Feedback for Santa Teresa Provider Assisted Services is mixed: many comments highlight empathetic, helpful staff, while other comments point to operational weaknesses that affect day-to-day care quality. The pattern suggests competent, warm individual caregivers and office personnel but inconsistent execution of basic service standards.
Caregiver quality is described in two contrasting ways. Several reviewers praised caregivers as caring and supportive, which indicates strengths in staff bedside manner and rapport with clients. At the same time, other reviewers raised concerns about caregiver attentiveness and careless handling of duties — including instances where staff were recorded as present but clients were effectively unattended. These accounts point to gaps in on-shift supervision, task follow-through, and possibly training related to routine care practices.
Office communication and scheduling appear to be a relative strength in some accounts: families described office staff as very helpful. However, reliability of shifts and punctuality are notable weaknesses. Multiple notes about poor timekeeping and inconsistency in arrival/coverage suggest scheduling and attendance-management processes need strengthening. Reviewers did not provide detailed information about scheduling flexibility or billing, but the punctuality concerns are directly relevant to perceived reliability.

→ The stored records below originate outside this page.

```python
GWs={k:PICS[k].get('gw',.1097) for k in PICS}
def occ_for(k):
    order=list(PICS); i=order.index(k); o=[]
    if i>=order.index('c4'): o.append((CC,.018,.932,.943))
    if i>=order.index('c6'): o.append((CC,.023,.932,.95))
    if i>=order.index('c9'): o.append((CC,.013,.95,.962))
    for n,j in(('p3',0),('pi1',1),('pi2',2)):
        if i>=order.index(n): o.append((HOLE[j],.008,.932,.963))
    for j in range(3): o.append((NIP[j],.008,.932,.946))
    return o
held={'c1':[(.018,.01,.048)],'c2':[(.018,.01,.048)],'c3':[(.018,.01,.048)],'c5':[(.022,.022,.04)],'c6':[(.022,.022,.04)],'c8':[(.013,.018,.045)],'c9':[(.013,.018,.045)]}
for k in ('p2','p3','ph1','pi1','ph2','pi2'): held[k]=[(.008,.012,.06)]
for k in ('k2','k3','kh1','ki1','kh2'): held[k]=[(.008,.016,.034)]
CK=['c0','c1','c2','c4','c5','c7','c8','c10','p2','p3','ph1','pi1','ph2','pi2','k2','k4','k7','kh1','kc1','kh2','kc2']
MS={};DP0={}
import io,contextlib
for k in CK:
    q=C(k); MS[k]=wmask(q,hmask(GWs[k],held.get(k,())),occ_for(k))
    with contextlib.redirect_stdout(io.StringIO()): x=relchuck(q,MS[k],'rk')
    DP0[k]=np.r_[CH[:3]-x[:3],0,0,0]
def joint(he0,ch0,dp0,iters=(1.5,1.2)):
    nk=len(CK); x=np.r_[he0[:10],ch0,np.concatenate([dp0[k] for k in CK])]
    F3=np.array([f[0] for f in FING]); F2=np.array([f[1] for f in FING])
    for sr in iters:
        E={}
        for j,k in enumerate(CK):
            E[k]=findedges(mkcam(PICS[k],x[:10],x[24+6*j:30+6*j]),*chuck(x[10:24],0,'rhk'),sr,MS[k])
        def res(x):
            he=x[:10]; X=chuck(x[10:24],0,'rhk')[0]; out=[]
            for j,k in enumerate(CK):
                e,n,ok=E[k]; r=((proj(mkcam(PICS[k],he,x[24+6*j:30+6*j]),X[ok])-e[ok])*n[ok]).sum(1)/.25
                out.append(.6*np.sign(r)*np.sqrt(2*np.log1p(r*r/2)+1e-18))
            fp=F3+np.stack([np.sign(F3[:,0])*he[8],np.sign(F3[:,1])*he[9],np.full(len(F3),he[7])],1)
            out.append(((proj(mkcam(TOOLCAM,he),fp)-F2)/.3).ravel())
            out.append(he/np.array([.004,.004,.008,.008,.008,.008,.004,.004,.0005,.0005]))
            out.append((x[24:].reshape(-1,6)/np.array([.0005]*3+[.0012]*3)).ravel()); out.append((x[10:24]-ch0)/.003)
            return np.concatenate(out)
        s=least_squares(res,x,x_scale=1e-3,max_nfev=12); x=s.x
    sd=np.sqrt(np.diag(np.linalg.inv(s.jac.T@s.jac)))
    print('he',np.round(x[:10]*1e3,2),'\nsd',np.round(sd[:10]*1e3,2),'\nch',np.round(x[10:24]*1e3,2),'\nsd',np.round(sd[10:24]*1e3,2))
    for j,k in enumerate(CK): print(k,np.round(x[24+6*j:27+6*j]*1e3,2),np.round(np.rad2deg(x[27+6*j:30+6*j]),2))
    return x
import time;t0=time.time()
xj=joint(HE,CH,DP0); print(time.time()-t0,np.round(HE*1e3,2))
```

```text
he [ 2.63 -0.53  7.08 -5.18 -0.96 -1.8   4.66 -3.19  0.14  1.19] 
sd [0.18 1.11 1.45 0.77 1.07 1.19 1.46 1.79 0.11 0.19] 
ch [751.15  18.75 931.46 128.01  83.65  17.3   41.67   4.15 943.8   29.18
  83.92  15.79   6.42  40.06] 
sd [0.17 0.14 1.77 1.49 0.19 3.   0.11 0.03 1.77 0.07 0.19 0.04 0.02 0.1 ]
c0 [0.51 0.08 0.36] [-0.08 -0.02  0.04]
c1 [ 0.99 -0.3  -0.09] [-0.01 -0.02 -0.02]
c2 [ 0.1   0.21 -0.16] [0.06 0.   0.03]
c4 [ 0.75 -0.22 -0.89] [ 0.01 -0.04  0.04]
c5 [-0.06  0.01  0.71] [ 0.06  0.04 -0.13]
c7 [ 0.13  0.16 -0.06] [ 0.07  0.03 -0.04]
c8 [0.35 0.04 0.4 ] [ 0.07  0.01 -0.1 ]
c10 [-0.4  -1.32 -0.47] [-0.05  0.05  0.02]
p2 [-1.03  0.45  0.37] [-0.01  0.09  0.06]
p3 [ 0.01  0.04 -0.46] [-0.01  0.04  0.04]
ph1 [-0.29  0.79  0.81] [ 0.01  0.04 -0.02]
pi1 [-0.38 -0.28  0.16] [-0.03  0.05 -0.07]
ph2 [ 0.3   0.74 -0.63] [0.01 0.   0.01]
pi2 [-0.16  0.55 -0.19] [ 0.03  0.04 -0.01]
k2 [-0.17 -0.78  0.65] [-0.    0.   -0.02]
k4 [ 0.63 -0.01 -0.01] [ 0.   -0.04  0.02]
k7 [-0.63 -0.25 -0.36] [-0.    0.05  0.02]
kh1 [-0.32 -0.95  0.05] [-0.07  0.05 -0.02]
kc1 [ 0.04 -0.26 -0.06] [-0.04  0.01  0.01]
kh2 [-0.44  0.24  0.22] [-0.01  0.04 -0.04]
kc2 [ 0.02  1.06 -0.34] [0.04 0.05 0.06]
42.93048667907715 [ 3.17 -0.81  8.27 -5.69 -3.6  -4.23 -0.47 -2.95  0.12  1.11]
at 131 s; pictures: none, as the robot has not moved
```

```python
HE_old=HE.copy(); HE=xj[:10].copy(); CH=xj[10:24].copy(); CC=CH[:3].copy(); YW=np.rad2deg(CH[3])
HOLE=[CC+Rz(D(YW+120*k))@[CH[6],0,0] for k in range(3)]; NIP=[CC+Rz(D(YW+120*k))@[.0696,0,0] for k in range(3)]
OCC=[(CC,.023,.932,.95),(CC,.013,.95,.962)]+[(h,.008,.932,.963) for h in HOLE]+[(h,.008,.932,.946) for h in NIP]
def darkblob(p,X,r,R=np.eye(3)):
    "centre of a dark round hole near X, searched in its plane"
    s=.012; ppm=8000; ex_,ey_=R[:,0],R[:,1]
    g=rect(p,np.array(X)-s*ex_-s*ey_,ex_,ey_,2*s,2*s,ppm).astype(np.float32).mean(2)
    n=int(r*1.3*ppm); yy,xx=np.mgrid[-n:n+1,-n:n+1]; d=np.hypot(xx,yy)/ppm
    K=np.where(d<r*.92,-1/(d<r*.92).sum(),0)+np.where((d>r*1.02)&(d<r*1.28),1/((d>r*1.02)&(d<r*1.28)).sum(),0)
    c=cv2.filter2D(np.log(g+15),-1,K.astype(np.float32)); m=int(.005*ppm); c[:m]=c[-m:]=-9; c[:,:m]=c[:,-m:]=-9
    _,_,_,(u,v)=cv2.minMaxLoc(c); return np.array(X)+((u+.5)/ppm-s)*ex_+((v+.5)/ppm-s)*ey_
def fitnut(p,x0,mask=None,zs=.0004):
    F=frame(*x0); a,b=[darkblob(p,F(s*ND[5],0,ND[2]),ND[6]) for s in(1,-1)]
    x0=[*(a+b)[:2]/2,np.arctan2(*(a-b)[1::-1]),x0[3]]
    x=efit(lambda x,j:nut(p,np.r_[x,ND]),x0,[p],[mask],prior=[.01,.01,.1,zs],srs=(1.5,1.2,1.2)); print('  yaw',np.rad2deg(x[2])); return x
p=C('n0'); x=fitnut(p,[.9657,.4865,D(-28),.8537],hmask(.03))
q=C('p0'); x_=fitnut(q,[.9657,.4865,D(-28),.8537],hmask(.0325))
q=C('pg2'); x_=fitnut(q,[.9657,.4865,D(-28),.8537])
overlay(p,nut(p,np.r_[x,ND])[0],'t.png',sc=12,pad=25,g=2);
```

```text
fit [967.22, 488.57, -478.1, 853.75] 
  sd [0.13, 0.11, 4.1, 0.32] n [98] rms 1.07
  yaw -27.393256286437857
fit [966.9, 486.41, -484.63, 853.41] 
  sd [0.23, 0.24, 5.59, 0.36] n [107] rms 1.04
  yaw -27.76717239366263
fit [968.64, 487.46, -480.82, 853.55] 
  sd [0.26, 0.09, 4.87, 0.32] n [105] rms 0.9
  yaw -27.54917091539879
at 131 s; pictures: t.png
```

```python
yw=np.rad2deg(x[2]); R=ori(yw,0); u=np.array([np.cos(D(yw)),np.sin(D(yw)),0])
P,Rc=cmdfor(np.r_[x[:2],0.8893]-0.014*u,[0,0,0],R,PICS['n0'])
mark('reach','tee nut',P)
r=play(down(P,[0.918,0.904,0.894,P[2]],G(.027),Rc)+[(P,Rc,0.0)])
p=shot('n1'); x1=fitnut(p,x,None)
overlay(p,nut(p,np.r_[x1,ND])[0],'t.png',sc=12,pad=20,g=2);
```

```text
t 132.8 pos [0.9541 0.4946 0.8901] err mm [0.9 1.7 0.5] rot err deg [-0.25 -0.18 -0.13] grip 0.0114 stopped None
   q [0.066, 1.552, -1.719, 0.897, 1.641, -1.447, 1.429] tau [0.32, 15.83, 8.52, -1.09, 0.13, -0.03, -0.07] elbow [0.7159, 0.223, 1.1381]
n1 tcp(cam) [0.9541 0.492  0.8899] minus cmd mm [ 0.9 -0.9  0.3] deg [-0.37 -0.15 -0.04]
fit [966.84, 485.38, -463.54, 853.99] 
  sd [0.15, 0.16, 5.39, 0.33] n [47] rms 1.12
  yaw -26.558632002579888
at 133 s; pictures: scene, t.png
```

Household standards and safety are additional areas of concern. Reports of inadequate cleaning and overall comments about poor safety practices imply that household-care protocols and safety oversight may be uneven. Taken together with attentiveness and timekeeping issues, these observations suggest the agency would benefit from clearer protocols, supervisory checks, and consistent training to align day-to-day operations with the positive aspects families praised.
Because impressions are mixed, prospective clients should weigh the agency’s apparent strengths in staff demeanor and office helpfulness against operational risks around supervision, punctuality, and household-care standards. Families seeking services may want to ask specific questions about training, supervision, attendance verification, cleaning protocols, and contingency plans for missed or shortened shifts before engaging services.